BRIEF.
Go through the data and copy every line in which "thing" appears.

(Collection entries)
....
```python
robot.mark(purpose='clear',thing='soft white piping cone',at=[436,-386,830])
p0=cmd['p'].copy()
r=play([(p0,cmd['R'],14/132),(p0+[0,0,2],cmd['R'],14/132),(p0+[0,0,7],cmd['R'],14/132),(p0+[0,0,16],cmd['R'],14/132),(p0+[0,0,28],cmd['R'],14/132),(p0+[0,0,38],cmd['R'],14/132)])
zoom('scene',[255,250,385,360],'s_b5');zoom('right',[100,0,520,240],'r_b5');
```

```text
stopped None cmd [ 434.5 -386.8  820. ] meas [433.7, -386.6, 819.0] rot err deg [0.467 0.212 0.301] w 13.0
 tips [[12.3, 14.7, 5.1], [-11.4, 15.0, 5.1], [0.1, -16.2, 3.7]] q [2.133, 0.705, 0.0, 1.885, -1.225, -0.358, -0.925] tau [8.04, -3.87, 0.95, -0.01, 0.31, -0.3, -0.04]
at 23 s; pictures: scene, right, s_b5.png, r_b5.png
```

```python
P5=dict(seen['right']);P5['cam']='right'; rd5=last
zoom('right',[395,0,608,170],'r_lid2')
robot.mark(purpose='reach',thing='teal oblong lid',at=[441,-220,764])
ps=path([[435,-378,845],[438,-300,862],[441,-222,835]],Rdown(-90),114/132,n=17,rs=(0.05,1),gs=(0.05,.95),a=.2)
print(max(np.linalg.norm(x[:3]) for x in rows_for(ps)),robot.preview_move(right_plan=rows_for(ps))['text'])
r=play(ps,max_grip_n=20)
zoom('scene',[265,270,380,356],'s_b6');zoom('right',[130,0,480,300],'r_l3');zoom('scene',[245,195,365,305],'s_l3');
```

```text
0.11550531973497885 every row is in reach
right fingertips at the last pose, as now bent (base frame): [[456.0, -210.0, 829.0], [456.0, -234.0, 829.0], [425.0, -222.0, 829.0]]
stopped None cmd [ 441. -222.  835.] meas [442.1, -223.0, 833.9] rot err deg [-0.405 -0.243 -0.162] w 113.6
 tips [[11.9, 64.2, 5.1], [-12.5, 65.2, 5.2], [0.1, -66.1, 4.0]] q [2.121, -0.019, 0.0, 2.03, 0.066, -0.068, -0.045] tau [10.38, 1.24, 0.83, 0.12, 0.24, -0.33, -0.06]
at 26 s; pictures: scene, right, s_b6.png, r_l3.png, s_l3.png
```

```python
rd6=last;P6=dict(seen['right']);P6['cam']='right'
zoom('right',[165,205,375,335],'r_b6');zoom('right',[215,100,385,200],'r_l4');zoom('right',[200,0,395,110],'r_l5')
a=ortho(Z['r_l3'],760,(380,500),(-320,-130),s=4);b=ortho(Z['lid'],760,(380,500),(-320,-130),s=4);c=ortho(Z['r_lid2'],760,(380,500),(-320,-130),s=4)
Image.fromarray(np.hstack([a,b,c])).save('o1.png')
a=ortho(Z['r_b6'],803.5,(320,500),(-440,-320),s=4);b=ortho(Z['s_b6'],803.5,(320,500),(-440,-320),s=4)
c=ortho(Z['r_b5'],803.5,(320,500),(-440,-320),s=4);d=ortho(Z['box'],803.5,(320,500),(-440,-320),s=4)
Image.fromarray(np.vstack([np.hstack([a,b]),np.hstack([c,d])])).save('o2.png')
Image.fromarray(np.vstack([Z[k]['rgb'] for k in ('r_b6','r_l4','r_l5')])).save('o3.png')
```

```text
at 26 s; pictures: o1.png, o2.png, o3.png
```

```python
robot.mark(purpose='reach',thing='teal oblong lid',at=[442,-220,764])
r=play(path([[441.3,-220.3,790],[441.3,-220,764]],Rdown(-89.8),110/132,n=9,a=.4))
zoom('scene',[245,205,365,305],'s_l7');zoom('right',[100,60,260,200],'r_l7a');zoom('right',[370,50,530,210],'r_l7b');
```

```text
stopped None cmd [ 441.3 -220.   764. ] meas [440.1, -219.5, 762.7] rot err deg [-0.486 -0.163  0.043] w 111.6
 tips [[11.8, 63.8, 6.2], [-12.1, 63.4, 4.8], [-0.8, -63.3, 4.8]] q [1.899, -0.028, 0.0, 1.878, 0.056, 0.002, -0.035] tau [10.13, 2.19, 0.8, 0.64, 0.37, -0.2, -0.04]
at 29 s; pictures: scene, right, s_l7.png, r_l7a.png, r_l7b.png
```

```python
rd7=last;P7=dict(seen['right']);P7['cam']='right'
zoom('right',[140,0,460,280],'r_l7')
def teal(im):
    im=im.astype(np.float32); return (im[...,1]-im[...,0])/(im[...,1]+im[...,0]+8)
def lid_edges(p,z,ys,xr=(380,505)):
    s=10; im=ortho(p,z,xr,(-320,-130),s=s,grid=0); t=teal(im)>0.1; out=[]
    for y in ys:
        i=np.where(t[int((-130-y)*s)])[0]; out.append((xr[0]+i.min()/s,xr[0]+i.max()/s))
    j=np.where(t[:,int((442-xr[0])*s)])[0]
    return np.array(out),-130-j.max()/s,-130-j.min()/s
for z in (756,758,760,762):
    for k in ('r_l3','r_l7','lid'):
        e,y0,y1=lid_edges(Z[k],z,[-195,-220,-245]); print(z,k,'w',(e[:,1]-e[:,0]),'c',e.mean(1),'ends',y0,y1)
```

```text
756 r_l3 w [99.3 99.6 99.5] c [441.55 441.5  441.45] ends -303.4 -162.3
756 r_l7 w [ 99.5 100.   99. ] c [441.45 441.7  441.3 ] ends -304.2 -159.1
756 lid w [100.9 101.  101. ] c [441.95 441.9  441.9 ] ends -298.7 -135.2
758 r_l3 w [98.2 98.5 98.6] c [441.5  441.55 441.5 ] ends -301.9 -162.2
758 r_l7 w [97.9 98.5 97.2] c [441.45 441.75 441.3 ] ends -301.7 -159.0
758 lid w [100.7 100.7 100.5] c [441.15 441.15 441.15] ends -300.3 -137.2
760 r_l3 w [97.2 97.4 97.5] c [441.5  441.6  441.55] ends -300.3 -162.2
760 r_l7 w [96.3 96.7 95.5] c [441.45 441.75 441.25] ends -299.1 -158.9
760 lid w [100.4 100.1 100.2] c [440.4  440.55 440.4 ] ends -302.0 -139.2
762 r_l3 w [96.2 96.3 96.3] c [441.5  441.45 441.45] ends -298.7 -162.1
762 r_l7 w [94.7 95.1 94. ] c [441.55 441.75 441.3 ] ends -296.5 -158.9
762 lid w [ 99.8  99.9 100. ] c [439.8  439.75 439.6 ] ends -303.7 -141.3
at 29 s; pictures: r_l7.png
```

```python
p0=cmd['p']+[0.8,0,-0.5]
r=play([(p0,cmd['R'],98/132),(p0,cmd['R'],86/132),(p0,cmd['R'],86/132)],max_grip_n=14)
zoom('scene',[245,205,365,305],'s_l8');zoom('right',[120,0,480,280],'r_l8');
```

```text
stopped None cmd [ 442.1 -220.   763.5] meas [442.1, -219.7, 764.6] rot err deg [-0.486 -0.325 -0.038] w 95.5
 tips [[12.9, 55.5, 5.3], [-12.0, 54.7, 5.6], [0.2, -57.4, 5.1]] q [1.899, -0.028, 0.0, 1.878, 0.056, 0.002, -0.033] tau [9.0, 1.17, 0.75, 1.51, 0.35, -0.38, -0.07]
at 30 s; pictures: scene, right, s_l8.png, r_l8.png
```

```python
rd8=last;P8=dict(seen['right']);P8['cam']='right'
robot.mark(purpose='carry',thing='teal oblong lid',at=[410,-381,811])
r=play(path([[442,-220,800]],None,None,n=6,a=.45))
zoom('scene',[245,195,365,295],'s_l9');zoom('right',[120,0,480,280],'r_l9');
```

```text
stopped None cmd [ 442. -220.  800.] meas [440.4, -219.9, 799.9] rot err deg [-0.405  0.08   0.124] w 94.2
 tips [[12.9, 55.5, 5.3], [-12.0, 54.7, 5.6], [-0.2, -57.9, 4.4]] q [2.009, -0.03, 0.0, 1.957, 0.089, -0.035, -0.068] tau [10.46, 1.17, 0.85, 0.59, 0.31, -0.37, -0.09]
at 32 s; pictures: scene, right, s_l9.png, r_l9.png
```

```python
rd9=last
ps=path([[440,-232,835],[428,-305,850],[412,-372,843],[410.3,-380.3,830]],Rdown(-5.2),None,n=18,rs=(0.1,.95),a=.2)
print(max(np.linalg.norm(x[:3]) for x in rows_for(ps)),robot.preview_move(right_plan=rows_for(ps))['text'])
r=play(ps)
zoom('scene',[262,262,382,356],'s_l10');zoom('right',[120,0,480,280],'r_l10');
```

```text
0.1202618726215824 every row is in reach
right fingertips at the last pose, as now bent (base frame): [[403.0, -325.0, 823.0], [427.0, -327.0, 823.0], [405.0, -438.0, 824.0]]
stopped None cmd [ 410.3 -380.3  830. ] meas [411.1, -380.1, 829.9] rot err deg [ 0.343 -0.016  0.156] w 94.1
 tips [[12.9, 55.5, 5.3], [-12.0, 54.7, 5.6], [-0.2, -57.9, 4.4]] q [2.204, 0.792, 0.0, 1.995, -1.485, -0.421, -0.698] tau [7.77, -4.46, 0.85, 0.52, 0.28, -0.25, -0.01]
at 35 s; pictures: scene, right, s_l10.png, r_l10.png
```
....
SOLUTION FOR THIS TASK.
robot.mark(purpose='clear',thing='soft white piping cone',at=[436,-386,830])
robot.mark(purpose='reach',thing='teal oblong lid',at=[441,-220,764])
robot.mark(purpose='reach',thing='teal oblong lid',at=[442,-220,764])
robot.mark(purpose='carry',thing='teal oblong lid',at=[410,-381,811])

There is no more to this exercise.